池に足が入るか入らないかの状態で、淵で止まった後、男鞄から睡眠薬らしきものを取り出した。
「さぁそろそろかな、一応、結界を張るよ」
男性が大量の薬を口に入れようとする瞬間。
クロがコートを翻し、空に放り投げた。
刹那、時がスローになる。前にビルの屋上で体験した感覚だ。
「――おいおい、大量の薬は体に良くないなぁ」
「あ、あんたら何なんだよ!?」
クロと同時に飛び出した優里は、ヌルヌルして気味悪いな〜と思いながらもぐぐぐ、と男性に巻きつく物の怪をひっぺがす。女の顔をした大蛇の物の怪が怒ってこちらを向いてゆっくり襲いかかってきた。
「ちょっとごめんなさい!」
ぺし! とおばあちゃんからもらったお札を額に貼り付ける。
物の怪は動かなくなる。
やがて、ズズズと池の底へ沈んで見えなくなってしまった。
「サンキュ、優里ちゃん」
目の前の男性に、クロはいつもの如く手身近に説明し、問う。
「君は、契約する? しない?」
「それで地獄に堕なくて済むのなら……」
「OK! 契約締結だね」
手早く契約のサインを取ると、男性の頸動脈を鮮やかに小さいナイフで刺して終わらせる。
少し抵抗があって、ユウは目を瞑った。
「では、良き来世を――」
目を開けた時には、もう結界は解除されていた。
池の水面が緩々と揺れている。
「これで確実に痛みもなく終わらせる。

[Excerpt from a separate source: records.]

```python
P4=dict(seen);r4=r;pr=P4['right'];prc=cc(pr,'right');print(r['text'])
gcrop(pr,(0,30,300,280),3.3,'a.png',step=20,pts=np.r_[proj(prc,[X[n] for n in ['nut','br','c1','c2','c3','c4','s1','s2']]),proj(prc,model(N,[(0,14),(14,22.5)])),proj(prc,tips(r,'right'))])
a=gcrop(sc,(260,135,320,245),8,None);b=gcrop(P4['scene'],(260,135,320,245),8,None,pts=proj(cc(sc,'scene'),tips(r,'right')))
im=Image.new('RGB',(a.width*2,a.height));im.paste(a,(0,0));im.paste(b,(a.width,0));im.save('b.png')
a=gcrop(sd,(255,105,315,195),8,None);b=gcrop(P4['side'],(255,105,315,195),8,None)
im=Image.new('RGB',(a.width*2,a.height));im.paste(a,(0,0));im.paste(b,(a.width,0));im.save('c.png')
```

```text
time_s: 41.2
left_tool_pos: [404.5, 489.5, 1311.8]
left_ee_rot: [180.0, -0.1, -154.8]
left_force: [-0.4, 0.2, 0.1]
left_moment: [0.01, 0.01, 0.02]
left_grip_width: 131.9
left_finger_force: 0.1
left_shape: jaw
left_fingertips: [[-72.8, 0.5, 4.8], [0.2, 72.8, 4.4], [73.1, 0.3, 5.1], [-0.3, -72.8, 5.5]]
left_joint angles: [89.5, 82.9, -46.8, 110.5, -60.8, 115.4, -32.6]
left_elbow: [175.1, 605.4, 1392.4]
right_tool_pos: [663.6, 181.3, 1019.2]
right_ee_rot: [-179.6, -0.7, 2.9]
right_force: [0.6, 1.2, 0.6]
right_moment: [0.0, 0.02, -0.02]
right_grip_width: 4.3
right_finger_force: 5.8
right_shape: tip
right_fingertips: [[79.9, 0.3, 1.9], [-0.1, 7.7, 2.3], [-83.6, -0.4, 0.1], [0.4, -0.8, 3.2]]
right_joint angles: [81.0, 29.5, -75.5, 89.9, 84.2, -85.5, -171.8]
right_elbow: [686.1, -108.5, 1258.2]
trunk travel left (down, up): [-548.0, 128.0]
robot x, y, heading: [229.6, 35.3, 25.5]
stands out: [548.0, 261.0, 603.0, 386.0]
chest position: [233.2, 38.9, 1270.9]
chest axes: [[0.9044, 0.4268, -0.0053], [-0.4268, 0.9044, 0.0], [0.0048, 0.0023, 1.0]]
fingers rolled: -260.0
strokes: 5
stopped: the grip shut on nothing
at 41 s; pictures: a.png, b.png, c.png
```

まぁ、こんな感じだから見た人には死神って言われるんだけどね」
目を合わせずナイフをサッと拭いてしまいながらクロが言う。
もう何百何千人と、その動作をやってきたのだろう手慣れた手つきで。
西洋の本では、死神は大きな鎌を持っているんだよね、とも思った。
冷たい月明かりの逆光が彼の影を映す。
一段とこの世の者ではない感が増している。
「改めてみると、俺が怖くなった?」
「怖い……怖いのかな……それよりこの人は色々致し方ない事情があって、とか考えたらめっちゃ悲しくなっちゃった…」
一応、ご遺体に手を合わす。
どういうわけか、悲しいような無力感のようなよくわからない感情が湧き出てきて、ポロポロと涙が溢れた。
クロは頭をぽん、と撫でてくれた。
「俺は、そういう悲しい感情がもうよくわからないな」
無表情。
常にこんな顔で淡々と仕事をこなしてきているのだろう。
きっと生きていた時に何か嫌な事があって、感情を失くしてしまっているんだろうか。
「おいクロ、終わったらすぐ連絡しろつったろ!」
ほどなく背後で男性の声がした。